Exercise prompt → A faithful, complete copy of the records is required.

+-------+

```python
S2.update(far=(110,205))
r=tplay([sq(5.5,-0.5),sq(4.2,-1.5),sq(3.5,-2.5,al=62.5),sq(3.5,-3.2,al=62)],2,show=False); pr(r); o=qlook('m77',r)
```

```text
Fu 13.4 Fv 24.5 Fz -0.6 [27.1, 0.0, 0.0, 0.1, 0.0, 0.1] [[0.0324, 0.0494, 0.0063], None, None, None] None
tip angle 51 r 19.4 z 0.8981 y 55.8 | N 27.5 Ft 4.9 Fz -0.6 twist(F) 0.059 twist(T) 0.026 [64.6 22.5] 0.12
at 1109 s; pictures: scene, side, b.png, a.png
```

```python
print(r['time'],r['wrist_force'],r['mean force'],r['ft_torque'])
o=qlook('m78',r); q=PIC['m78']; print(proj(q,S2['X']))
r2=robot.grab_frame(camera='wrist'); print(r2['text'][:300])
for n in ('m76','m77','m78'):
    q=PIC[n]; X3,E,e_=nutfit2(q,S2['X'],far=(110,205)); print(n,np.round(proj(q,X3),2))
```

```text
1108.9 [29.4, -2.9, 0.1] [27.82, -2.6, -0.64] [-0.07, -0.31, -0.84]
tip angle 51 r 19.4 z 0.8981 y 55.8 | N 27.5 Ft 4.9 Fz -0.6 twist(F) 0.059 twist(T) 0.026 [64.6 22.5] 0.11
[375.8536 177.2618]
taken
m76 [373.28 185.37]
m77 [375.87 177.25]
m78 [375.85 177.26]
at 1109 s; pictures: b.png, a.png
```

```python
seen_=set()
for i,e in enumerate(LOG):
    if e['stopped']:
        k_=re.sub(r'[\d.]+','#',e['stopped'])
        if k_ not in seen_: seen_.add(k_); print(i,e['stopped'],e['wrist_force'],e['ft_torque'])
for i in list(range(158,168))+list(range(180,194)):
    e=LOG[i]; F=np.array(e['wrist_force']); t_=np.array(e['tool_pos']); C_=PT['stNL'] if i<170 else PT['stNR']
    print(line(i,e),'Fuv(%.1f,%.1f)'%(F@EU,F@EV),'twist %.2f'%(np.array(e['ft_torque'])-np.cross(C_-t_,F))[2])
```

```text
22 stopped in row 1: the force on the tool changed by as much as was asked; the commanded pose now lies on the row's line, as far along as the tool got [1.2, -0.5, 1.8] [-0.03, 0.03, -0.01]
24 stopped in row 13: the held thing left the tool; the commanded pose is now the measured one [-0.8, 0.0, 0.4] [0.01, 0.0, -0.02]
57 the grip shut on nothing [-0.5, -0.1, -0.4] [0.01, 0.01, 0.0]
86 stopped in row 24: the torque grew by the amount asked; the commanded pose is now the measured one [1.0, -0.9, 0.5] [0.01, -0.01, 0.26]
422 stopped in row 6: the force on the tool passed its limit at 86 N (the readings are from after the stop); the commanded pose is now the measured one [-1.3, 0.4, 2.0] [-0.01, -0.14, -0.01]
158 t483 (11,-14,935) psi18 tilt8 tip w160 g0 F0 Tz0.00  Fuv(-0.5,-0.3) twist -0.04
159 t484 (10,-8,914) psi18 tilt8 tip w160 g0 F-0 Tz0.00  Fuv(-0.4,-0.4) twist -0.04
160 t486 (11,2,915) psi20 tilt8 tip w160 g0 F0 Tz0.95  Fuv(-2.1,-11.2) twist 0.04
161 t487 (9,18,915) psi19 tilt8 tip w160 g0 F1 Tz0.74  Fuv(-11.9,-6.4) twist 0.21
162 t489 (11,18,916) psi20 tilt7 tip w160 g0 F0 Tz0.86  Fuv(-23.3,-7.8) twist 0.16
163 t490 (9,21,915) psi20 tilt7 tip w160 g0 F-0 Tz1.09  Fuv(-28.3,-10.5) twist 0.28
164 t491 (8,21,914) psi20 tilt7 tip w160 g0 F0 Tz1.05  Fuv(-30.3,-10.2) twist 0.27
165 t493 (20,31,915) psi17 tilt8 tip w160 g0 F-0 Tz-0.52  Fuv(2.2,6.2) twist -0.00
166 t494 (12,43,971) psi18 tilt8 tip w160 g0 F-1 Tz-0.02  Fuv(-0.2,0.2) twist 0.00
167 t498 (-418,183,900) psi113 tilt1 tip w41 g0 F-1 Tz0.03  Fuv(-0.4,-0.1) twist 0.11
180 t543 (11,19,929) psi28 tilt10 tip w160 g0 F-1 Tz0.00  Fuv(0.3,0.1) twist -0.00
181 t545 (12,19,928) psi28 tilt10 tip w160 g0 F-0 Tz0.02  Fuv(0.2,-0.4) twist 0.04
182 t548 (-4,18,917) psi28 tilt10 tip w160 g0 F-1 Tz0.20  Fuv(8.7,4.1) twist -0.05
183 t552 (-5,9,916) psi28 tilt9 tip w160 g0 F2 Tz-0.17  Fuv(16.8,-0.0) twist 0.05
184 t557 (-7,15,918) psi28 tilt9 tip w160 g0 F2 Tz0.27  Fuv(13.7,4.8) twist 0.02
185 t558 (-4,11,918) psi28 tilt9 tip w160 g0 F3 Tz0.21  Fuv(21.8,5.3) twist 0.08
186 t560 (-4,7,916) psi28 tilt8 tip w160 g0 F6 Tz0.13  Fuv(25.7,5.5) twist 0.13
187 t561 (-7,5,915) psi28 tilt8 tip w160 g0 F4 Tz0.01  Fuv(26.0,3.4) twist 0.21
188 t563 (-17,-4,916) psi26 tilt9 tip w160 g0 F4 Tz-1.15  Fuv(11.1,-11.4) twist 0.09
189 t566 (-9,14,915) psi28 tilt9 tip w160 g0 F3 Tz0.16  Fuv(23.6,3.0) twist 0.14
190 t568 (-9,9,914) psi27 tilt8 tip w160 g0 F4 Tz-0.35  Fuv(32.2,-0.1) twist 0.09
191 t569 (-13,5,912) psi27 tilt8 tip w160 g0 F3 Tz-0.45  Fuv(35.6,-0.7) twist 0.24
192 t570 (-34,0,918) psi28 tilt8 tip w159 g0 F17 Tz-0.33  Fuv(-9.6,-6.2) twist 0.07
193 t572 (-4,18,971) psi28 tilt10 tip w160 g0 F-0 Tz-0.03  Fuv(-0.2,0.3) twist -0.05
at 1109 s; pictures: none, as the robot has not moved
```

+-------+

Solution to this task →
```python
S2.update(far=(110,205))
r=tplay([sq(5.5,-0.5),sq(4.2,-1.5),sq(3.5,-2.5,al=62.5),sq(3.5,-3.2,al=62)],2,show=False); pr(r); o=qlook('m77',r)
```

```text
Fu 13.4 Fv 24.5 Fz -0.6 [27.1, 0.0, 0.0, 0.1, 0.0, 0.1] [[0.0324, 0.0494, 0.0063], None, None, None] None
tip angle 51 r 19.4 z 0.8981 y 55.8 | N 27.5 Ft 4.9 Fz -0.6 twist(F) 0.059 twist(T) 0.026 [64.6 22.5] 0.12
at 1109 s; pictures: scene, side, b.png, a.png
```

```python
print(r['time'],r['wrist_force'],r['mean force'],r['ft_torque'])
o=qlook('m78',r); q=PIC['m78']; print(proj(q,S2['X']))
r2=robot.grab_frame(camera='wrist'); print(r2['text'][:300])
for n in ('m76','m77','m78'):
    q=PIC[n]; X3,E,e_=nutfit2(q,S2['X'],far=(110,205)); print(n,np.round(proj(q,X3),2))
```

```text
1108.9 [29.4, -2.9, 0.1] [27.82, -2.6, -0.64] [-0.07, -0.31, -0.84]
tip angle 51 r 19.4 z 0.8981 y 55.8 | N 27.5 Ft 4.9 Fz -0.6 twist(F) 0.059 twist(T) 0.026 [64.6 22.5] 0.11
[375.8536 177.2618]
taken
m76 [373.28 185.37]
m77 [375.87 177.25]
m78 [375.85 177.26]
at 1109 s; pictures: b.png, a.png
```

```python
seen_=set()
for i,e in enumerate(LOG):
    if e['stopped']:
        k_=re.sub(r'[\d.]+','#',e['stopped'])
        if k_ not in seen_: seen_.add(k_); print(i,e['stopped'],e['wrist_force'],e['ft_torque'])
for i in list(range(158,168))+list(range(180,194)):
    e=LOG[i]; F=np.array(e['wrist_force']); t_=np.array(e['tool_pos']); C_=PT['stNL'] if i<170 else PT['stNR']
    print(line(i,e),'Fuv(%.1f,%.1f)'%(F@EU,F@EV),'twist %.2f'%(np.array(e['ft_torque'])-np.cross(C_-t_,F))[2])
```

```text
22 stopped in row 1: the force on the tool changed by as much as was asked; the commanded pose now lies on the row's line, as far along as the tool got [1.2, -0.5, 1.8] [-0.03, 0.03, -0.01]
24 stopped in row 13: the held thing left the tool; the commanded pose is now the measured one [-0.8, 0.0, 0.4] [0.01, 0.0, -0.02]
57 the grip shut on nothing [-0.5, -0.1, -0.4] [0.01, 0.01, 0.0]
86 stopped in row 24: the torque grew by the amount asked; the commanded pose is now the measured one [1.0, -0.9, 0.5] [0.01, -0.01, 0.26]
422 stopped in row 6: the force on the tool passed its limit at 86 N (the readings are from after the stop); the commanded pose is now the measured one [-1.3, 0.4, 2.0] [-0.01, -0.14, -0.01]
158 t483 (11,-14,935) psi18 tilt8 tip w160 g0 F0 Tz0.00  Fuv(-0.5,-0.3) twist -0.04
159 t484 (10,-8,914) psi18 tilt8 tip w160 g0 F-0 Tz0.00  Fuv(-0.4,-0.4) twist -0.04
160 t486 (11,2,915) psi20 tilt8 tip w160 g0 F0 Tz0.95  Fuv(-2.1,-11.2) twist 0.04
161 t487 (9,18,915) psi19 tilt8 tip w160 g0 F1 Tz0.74  Fuv(-11.9,-6.4) twist 0.21
162 t489 (11,18,916) psi20 tilt7 tip w160 g0 F0 Tz0.86  Fuv(-23.3,-7.8) twist 0.16
163 t490 (9,21,915) psi20 tilt7 tip w160 g0 F-0 Tz1.09  Fuv(-28.3,-10.5) twist 0.28
164 t491 (8,21,914) psi20 tilt7 tip w160 g0 F0 Tz1.05  Fuv(-30.3,-10.2) twist 0.27
165 t493 (20,31,915) psi17 tilt8 tip w160 g0 F-0 Tz-0.52  Fuv(2.2,6.2) twist -0.00
166 t494 (12,43,971) psi18 tilt8 tip w160 g0 F-1 Tz-0.02  Fuv(-0.2,0.2) twist 0.00
167 t498 (-418,183,900) psi113 tilt1 tip w41 g0 F-1 Tz0.03  Fuv(-0.4,-0.1) twist 0.11
180 t543 (11,19,929) psi28 tilt10 tip w160 g0 F-1 Tz0.00  Fuv(0.3,0.1) twist -0.00
181 t545 (12,19,928) psi28 tilt10 tip w160 g0 F-0 Tz0.02  Fuv(0.2,-0.4) twist 0.04
182 t548 (-4,18,917) psi28 tilt10 tip w160 g0 F-1 Tz0.20  Fuv(8.7,4.1) twist -0.05
183 t552 (-5,9,916) psi28 tilt9 tip w160 g0 F2 Tz-0.17  Fuv(16.8,-0.0) twist 0.05
184 t557 (-7,15,918) psi28 tilt9 tip w160 g0 F2 Tz0.27  Fuv(13.7,4.8) twist 0.02
185 t558 (-4,11,918) psi28 tilt9 tip w160 g0 F3 Tz0.21  Fuv(21.8,5.3) twist 0.08
186 t560 (-4,7,916) psi28 tilt8 tip w160 g0 F6 Tz0.13  Fuv(25.7,5.5) twist 0.13
187 t561 (-7,5,915) psi28 tilt8 tip w160 g0 F4 Tz0.01  Fuv(26.0,3.4) twist 0.21
188 t563 (-17,-4,916) psi26 tilt9 tip w160 g0 F4 Tz-1.15  Fuv(11.1,-11.4) twist 0.09
189 t566 (-9,14,915) psi28 tilt9 tip w160 g0 F3 Tz0.16  Fuv(23.6,3.0) twist 0.14
190 t568 (-9,9,914) psi27 tilt8 tip w160 g0 F4 Tz-0.35  Fuv(32.2,-0.1) twist 0.09
191 t569 (-13,5,912) psi27 tilt8 tip w160 g0 F3 Tz-0.45  Fuv(35.6,-0.7) twist 0.24
192 t570 (-34,0,918) psi28 tilt8 tip w159 g0 F17 Tz-0.33  Fuv(-9.6,-6.2) twist 0.07
193 t572 (-4,18,971) psi28 tilt10 tip w160 g0 F-0 Tz-0.03  Fuv(-0.2,0.3) twist -0.05
at 1109 s; pictures: none, as the robot has not moved
```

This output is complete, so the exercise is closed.